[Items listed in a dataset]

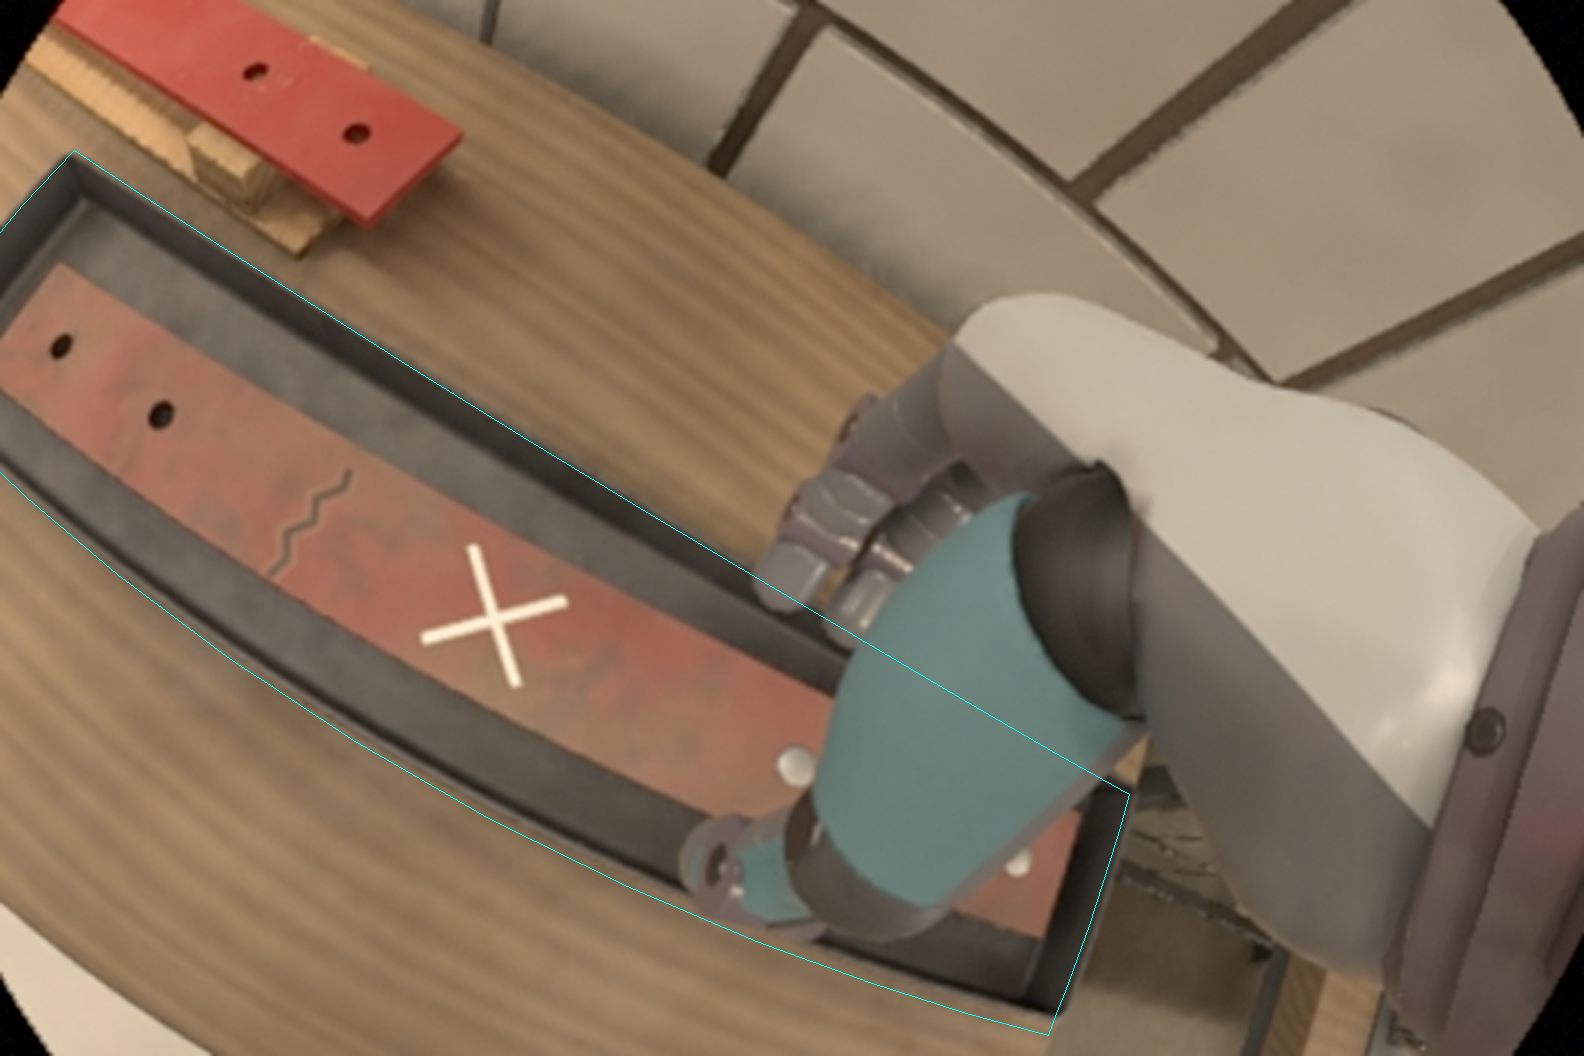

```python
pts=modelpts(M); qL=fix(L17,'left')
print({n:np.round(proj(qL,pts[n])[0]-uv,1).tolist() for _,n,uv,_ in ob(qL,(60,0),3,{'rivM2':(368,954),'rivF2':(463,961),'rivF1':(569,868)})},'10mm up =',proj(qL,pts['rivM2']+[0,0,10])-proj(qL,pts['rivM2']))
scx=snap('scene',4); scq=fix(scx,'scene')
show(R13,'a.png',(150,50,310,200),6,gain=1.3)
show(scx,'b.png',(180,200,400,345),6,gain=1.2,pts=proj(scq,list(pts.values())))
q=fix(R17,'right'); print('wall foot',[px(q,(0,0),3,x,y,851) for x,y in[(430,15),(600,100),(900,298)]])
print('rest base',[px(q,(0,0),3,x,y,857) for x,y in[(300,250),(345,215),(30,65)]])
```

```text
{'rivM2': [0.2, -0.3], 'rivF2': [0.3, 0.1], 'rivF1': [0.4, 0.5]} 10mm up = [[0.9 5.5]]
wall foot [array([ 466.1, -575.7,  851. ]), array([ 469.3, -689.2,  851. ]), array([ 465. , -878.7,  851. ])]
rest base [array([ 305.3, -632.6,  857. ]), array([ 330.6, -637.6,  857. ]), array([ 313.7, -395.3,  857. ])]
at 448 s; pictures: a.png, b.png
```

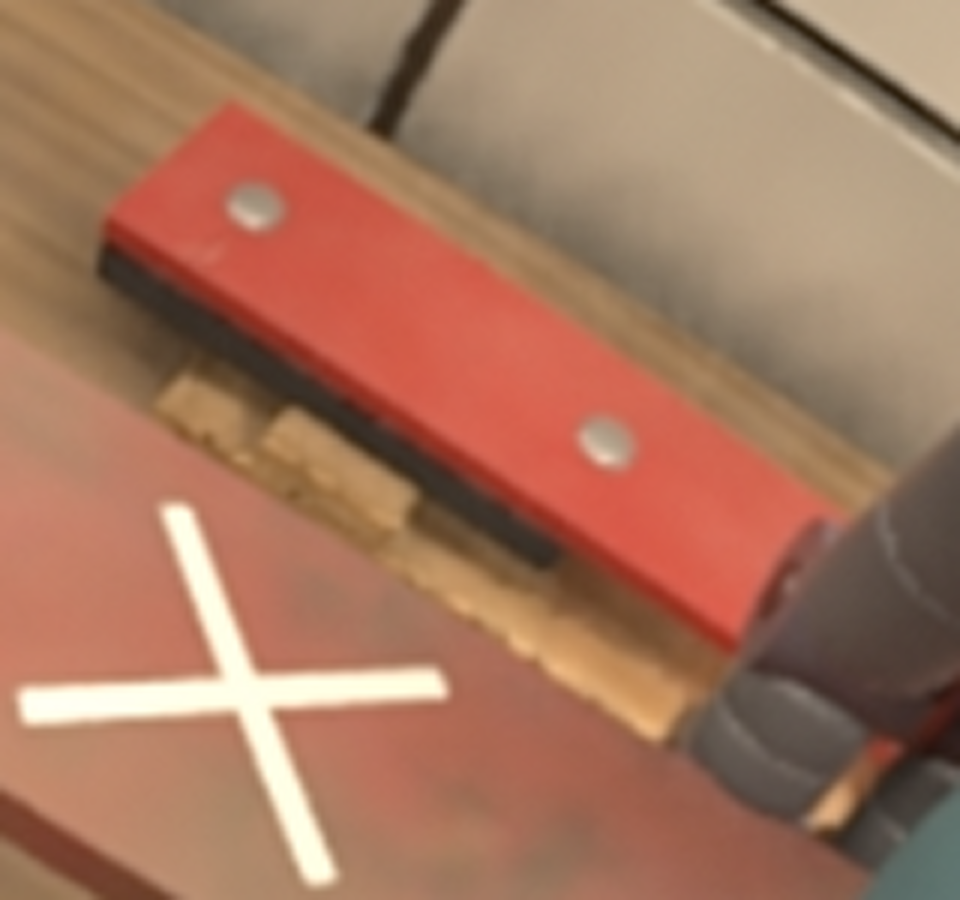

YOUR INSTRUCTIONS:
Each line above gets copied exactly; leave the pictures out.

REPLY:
```python
pts=modelpts(M); qL=fix(L17,'left')
print({n:np.round(proj(qL,pts[n])[0]-uv,1).tolist() for _,n,uv,_ in ob(qL,(60,0),3,{'rivM2':(368,954),'rivF2':(463,961),'rivF1':(569,868)})},'10mm up =',proj(qL,pts['rivM2']+[0,0,10])-proj(qL,pts['rivM2']))
scx=snap('scene',4); scq=fix(scx,'scene')
show(R13,'a.png',(150,50,310,200),6,gain=1.3)
show(scx,'b.png',(180,200,400,345),6,gain=1.2,pts=proj(scq,list(pts.values())))
q=fix(R17,'right'); print('wall foot',[px(q,(0,0),3,x,y,851) for x,y in[(430,15),(600,100),(900,298)]])
print('rest base',[px(q,(0,0),3,x,y,857) for x,y in[(300,250),(345,215),(30,65)]])
```

```text
{'rivM2': [0.2, -0.3], 'rivF2': [0.3, 0.1], 'rivF1': [0.4, 0.5]} 10mm up = [[0.9 5.5]]
wall foot [array([ 466.1, -575.7,  851. ]), array([ 469.3, -689.2,  851. ]), array([ 465. , -878.7,  851. ])]
rest base [array([ 305.3, -632.6,  857. ]), array([ 330.6, -637.6,  857. ]), array([ 313.7, -395.3,  857. ])]
at 448 s; pictures: a.png, b.png
```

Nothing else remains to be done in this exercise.